Step 5 mentioned that, if $A\mathbf x=\mathbf b$ has exactly one solution, then we know that its null space is trivial: $A\mathbf v=\mathbf 0$ also has exactly one solution $\mathbf v =\mathbf 0$.
(Otherwise if $\mathbf v\ne \mathbf 0$, then $A(\mathbf x + \mathbf v) = \mathbf b$, contradicting that $A\mathbf x=\mathbf b$ has exactly one solution.)
Following the attempt in your question, assume $A^2\mathbf x_1=\mathbf b$ and $A^2\mathbf x_2 = \mathbf b$.
We know that $A^2 (\mathbf x_2-\mathbf x_1) = A^2\mathbf x_2 - A^2\mathbf x_1 = \mathbf 0$.
We know that the null space is trivial.
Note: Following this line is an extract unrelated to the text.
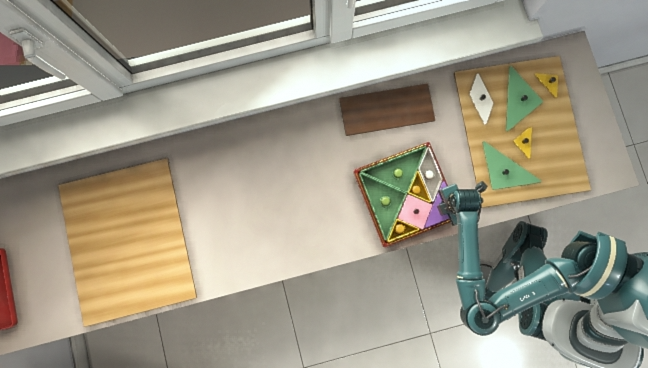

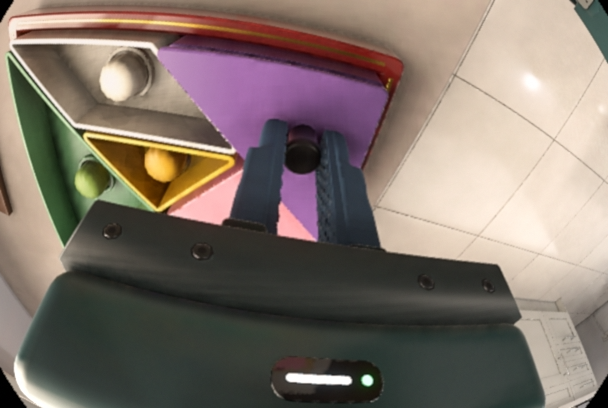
So $A(\mathbf x_2 - \mathbf x_1)$ must be $\mathbf 0$.
We know that the null space is trivial. So $(\mathbf x_2 - \mathbf x_1)$ must be $\mathbf 0$.
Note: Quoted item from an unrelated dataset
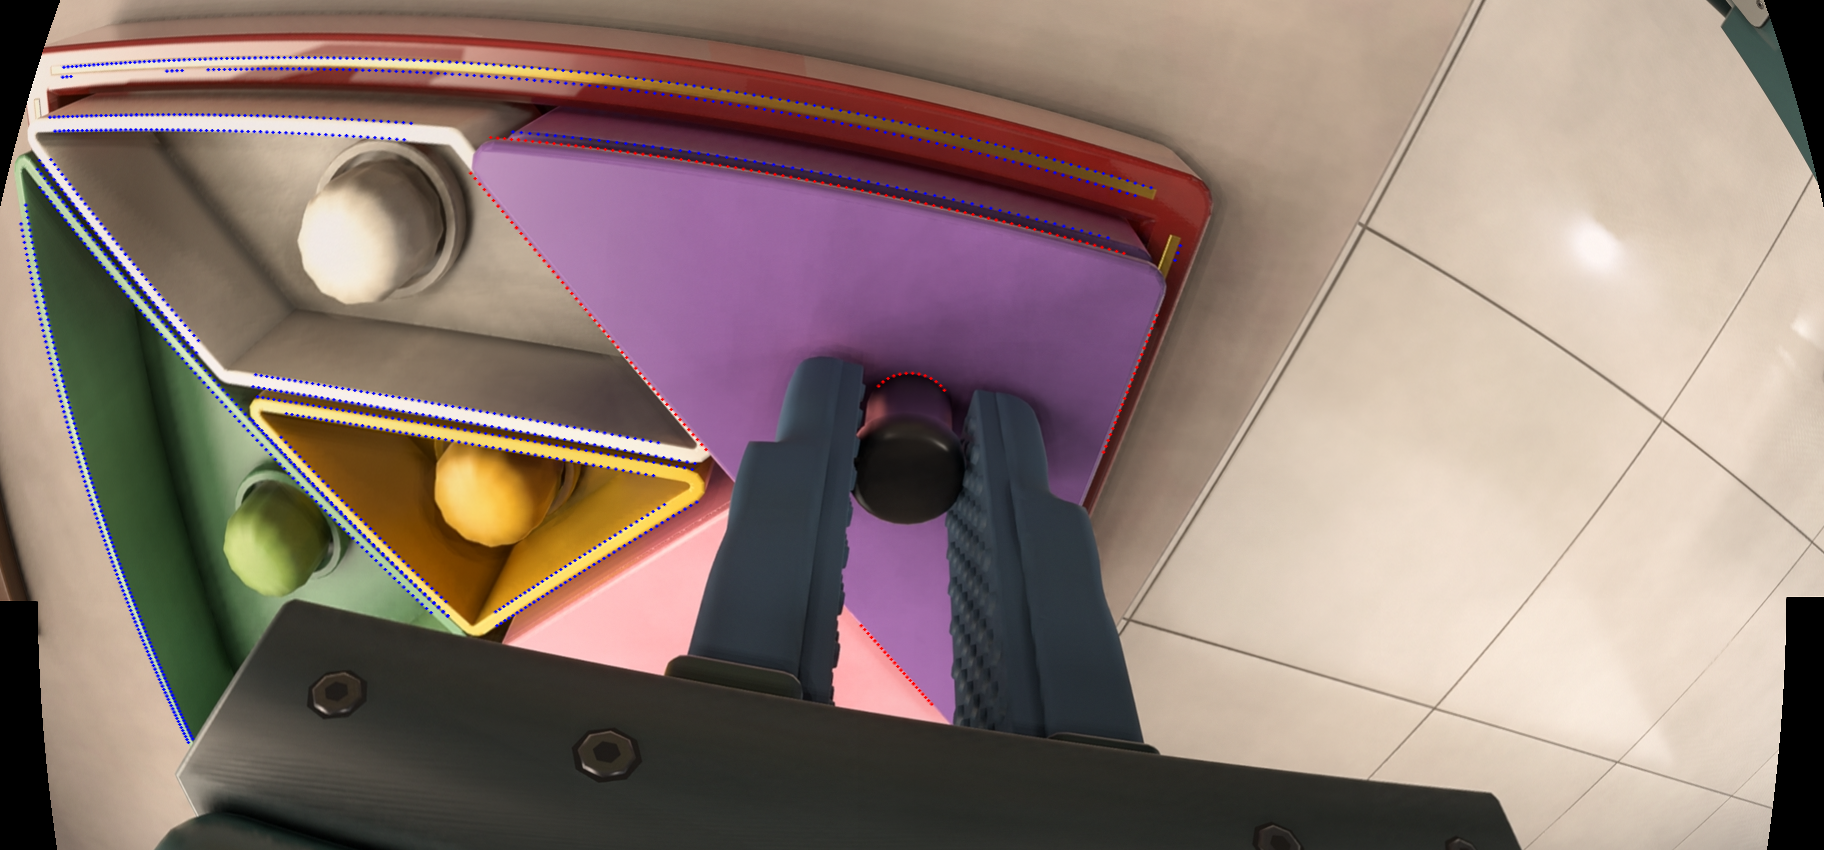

Or $\mathbf x_2 = \mathbf x_1$. This implies that there is only one solution to $A^2\mathbf x = \mathbf b$.
HINT: Suppose that $Ax=b$ has at least one solution i.e., let $x_0$ be such that $Ax_0=b$.
Then if $A$ is not invertible, the equation $Ax=b$ has more than solution. Indeed, if $A$ is not invertible, then there is a $y \not = 0$ such that the equation $Ay=0$ is satisfied. But then both equations $Ax_0=b$ and $A(x_0+y)=b$ hold, with $x_0 \not = x_0+y$. Make sure you see why. So then if $A$ is not invertible, then the equation $Ax=b$ has more than one solution [assuming the equation $Ax=b$ has at least one solution that is].
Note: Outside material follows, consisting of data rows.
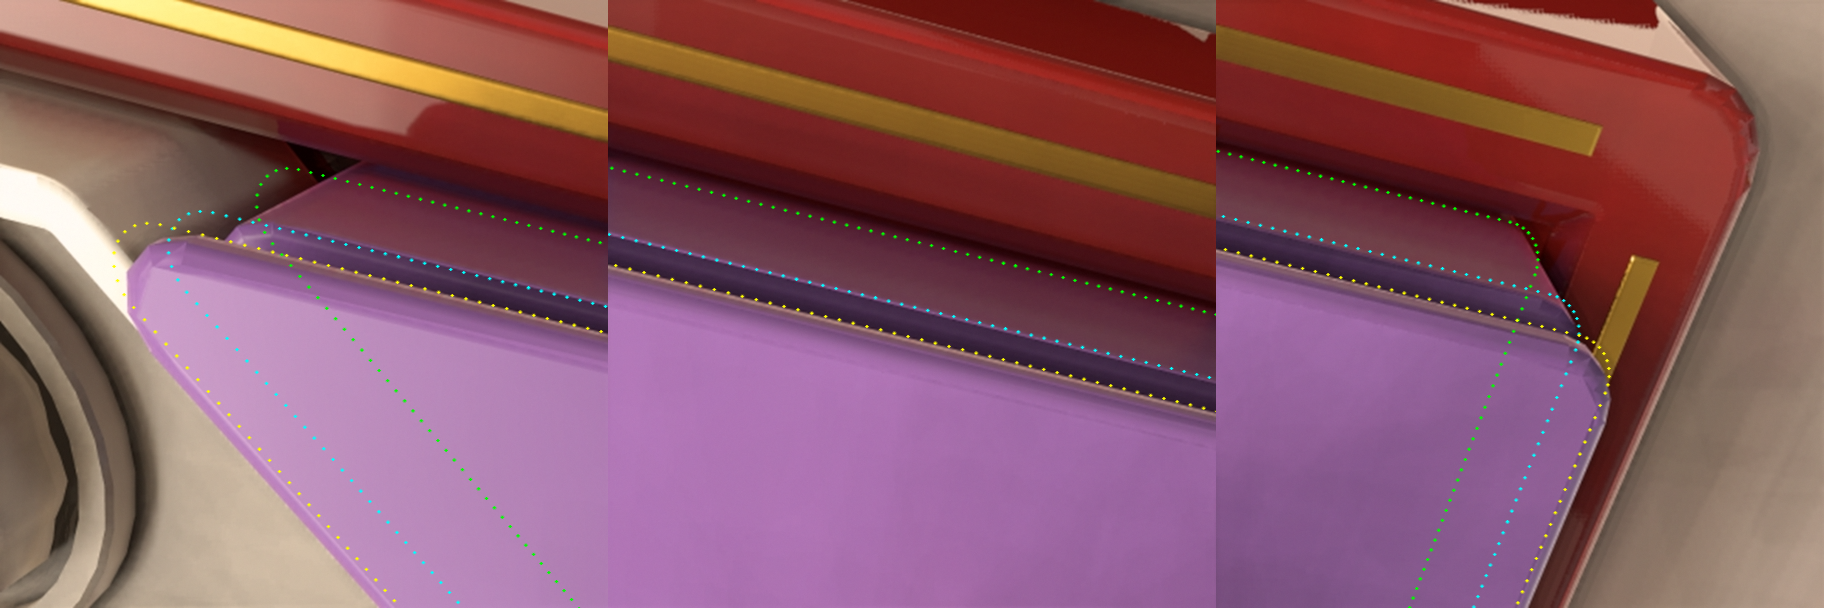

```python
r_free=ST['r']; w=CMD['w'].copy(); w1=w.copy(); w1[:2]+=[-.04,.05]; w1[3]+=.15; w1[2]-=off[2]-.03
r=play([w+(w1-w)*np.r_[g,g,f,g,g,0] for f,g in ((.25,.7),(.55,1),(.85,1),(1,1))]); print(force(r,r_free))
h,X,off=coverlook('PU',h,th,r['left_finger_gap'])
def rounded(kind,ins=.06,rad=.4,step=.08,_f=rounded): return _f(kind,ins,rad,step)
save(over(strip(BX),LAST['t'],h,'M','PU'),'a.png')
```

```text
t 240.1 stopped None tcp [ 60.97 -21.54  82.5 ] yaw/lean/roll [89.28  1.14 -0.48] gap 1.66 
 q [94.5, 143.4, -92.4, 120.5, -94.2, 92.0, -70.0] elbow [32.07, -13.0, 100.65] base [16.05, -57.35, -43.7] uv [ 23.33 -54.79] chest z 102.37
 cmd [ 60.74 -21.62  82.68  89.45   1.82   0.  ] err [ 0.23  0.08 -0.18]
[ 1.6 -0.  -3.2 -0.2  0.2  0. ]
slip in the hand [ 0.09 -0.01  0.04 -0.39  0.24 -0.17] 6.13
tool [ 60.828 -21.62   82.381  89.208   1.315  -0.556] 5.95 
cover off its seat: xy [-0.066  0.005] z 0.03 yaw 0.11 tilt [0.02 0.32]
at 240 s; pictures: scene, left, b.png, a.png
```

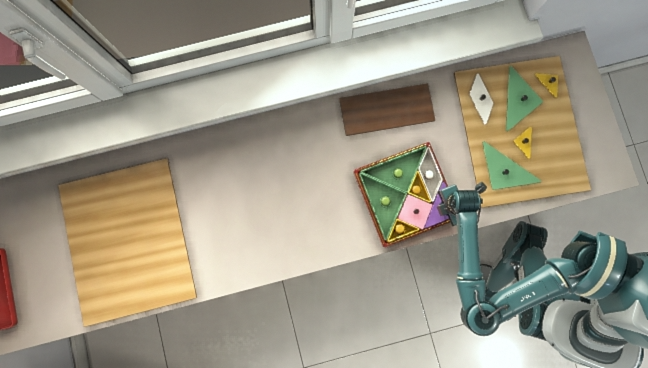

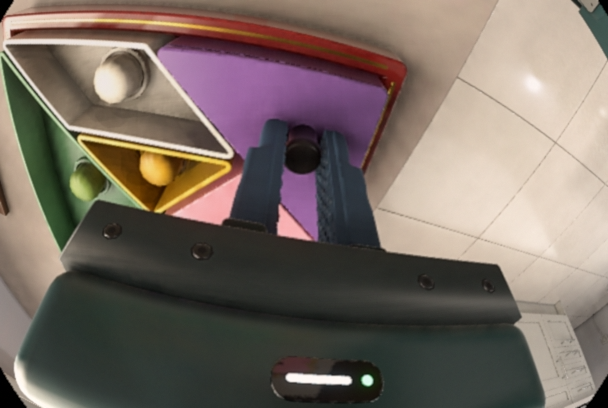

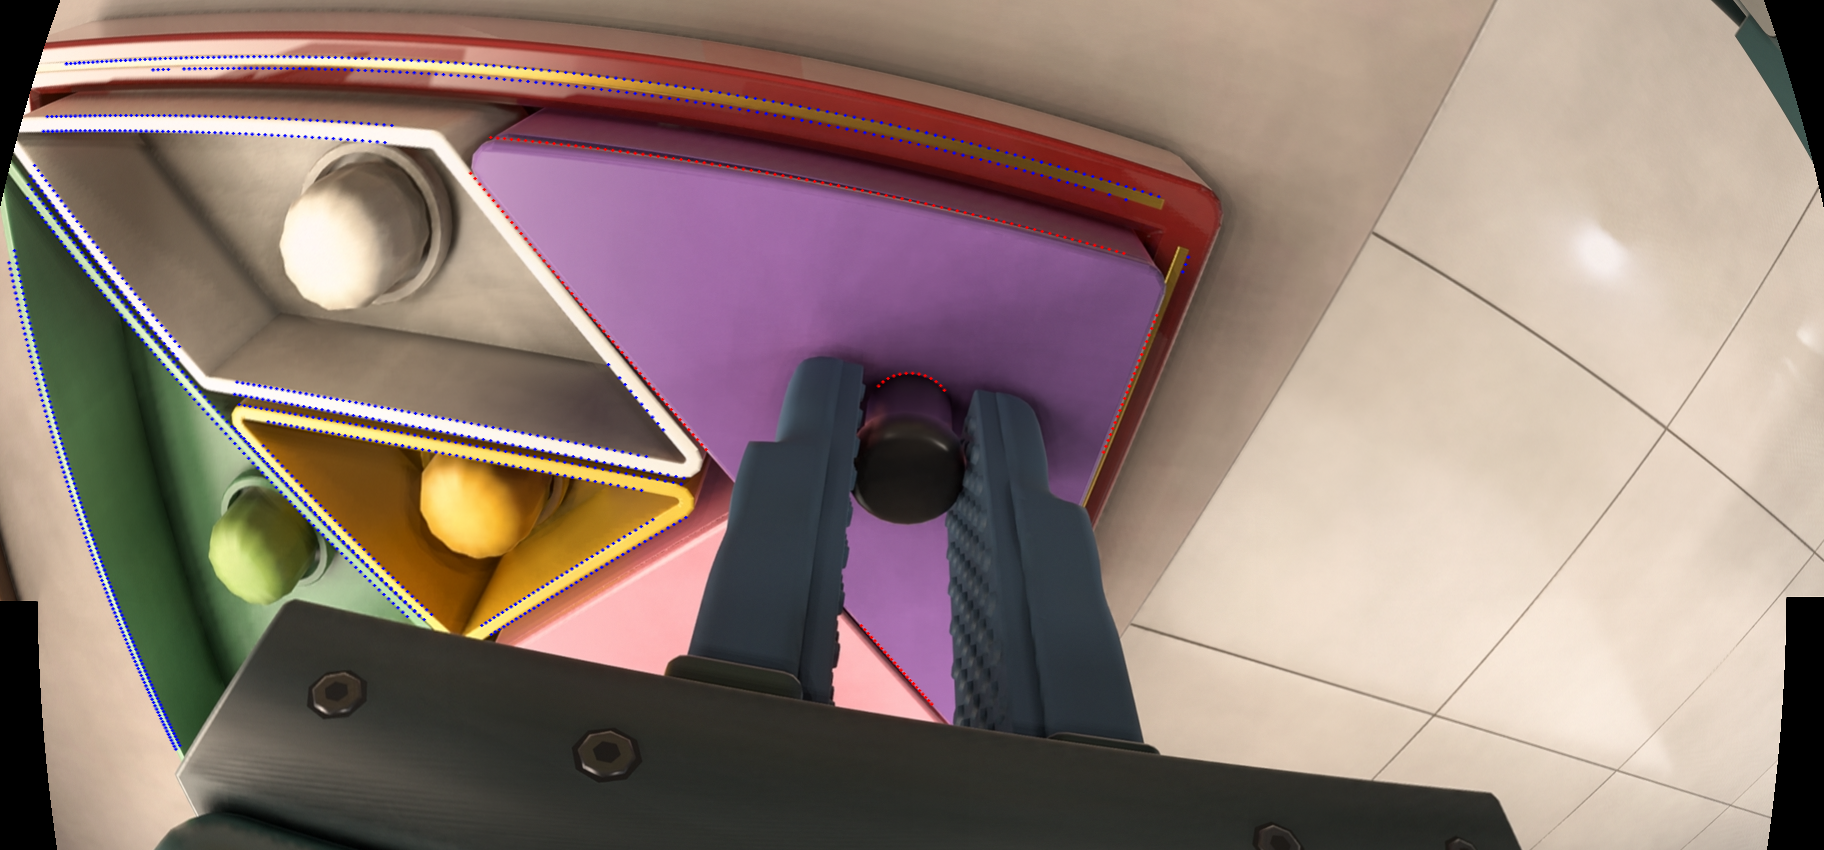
So then $A$ must be invertible for the equation $Ax=b$ to have exactly one solution. But then if $A$ is invertible, then $A^2$ must also be invertible. Now, for any invertible $n \times n$ matrix $B$ and any vector $z$ of length $n$, there is exactly one solution to the equation $Bx=z$....
Can you finish from here.
To revisit your previous question, let $A = \begin{bmatrix} 0 & 1 \\ 0 & 0 \end{bmatrix}$, and let $b= \begin{bmatrix}1 \\ 0 \end{bmatrix}$. Then the equation $A^2x=b$ has no solutions, but also the equation $Ax=b$ has more than one solution, namely $x= \begin{bmatrix} a \\ 1 \end{bmatrix}$ for any real $a$ will satisfy the equation $Ax=b$.